Washington State Sen. Bob Hasegawa will run for Seattle mayor.
For KIRO 7 News at 5, p.m. Essex Porter is following the mayoral race as candidate filing week ramps up. Watch on-air or here.
The candidate fling period end May 19.
Hasegawa is a lifelong resident of the 11th District, which stretches over Seattle’s Georgetown, SODO, and Beacon Hill neighborhoods – down to Tukwila and then east covering parts of Renton.
As a longtime labor and social justice activist, Hasegawa writes in his biography that he works to protect civil rights, democracy, and the environment.
Recently, he voted against a Senate bill that would have eliminated Washington's rule to allow transgender people to use the bathroom consistent with their gender identity. Hasegawa voted against the reversal, saying that the rule was protecting civil rights.
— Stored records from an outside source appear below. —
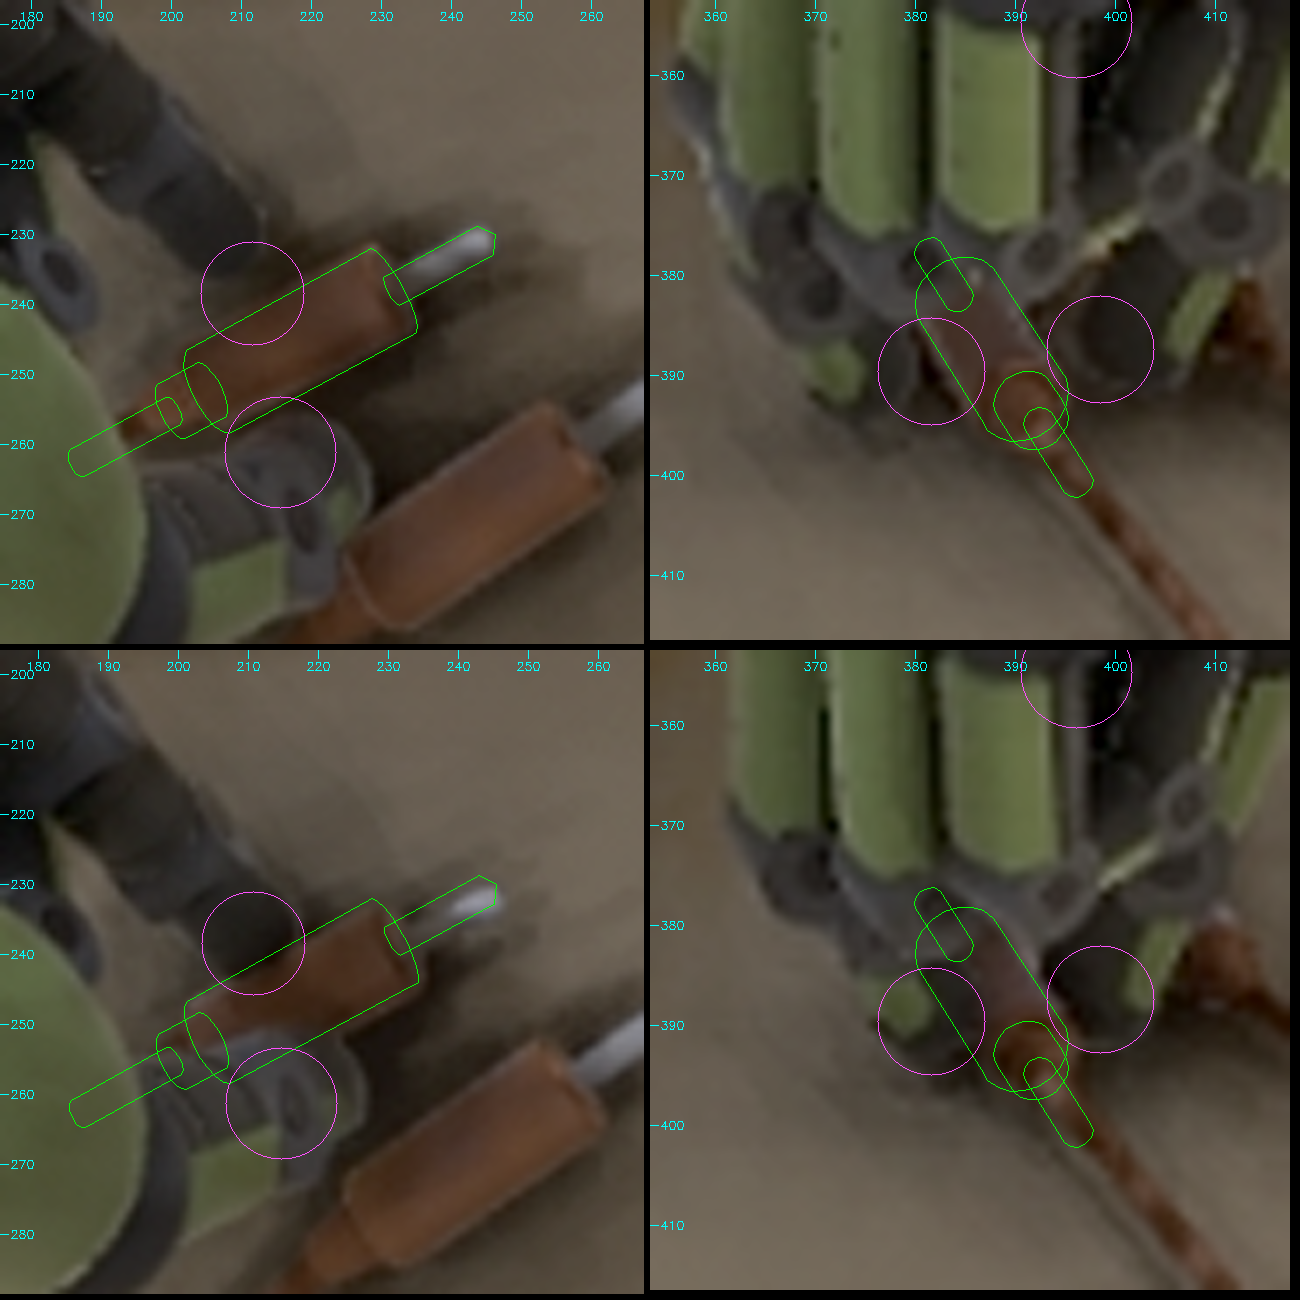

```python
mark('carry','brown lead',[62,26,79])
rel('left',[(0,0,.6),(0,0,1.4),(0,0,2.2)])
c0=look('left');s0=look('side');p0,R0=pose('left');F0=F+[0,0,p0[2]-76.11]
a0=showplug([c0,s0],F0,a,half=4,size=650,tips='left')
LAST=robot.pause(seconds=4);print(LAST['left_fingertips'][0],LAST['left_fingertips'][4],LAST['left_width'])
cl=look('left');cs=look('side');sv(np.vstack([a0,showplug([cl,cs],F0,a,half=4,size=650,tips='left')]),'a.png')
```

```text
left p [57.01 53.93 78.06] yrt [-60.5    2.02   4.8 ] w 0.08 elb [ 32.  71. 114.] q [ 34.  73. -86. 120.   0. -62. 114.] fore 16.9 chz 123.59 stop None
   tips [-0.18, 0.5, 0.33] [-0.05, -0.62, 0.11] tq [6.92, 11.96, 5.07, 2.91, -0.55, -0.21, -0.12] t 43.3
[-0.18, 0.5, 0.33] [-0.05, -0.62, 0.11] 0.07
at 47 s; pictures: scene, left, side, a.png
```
Hasegawa introduced a populist bill this year to establish a state-run bank similar to the one in North Dakota. The state-bank idea died in Washington for the fifth session in a row. Read how a state-bank would work here.
Incumbent Mayor Ed Murray took office in 2014. Murray, who led the push to increase Seattle's minimum wage to $15 an hour and has emerged as a critic of President Donald Trump's policies, was not expected to face serious competition for re-election.
Murray has been at the center of headlines recently over a lawsuit alleging that he sexually abused a homeless, drug-addicted teen in the 1980s.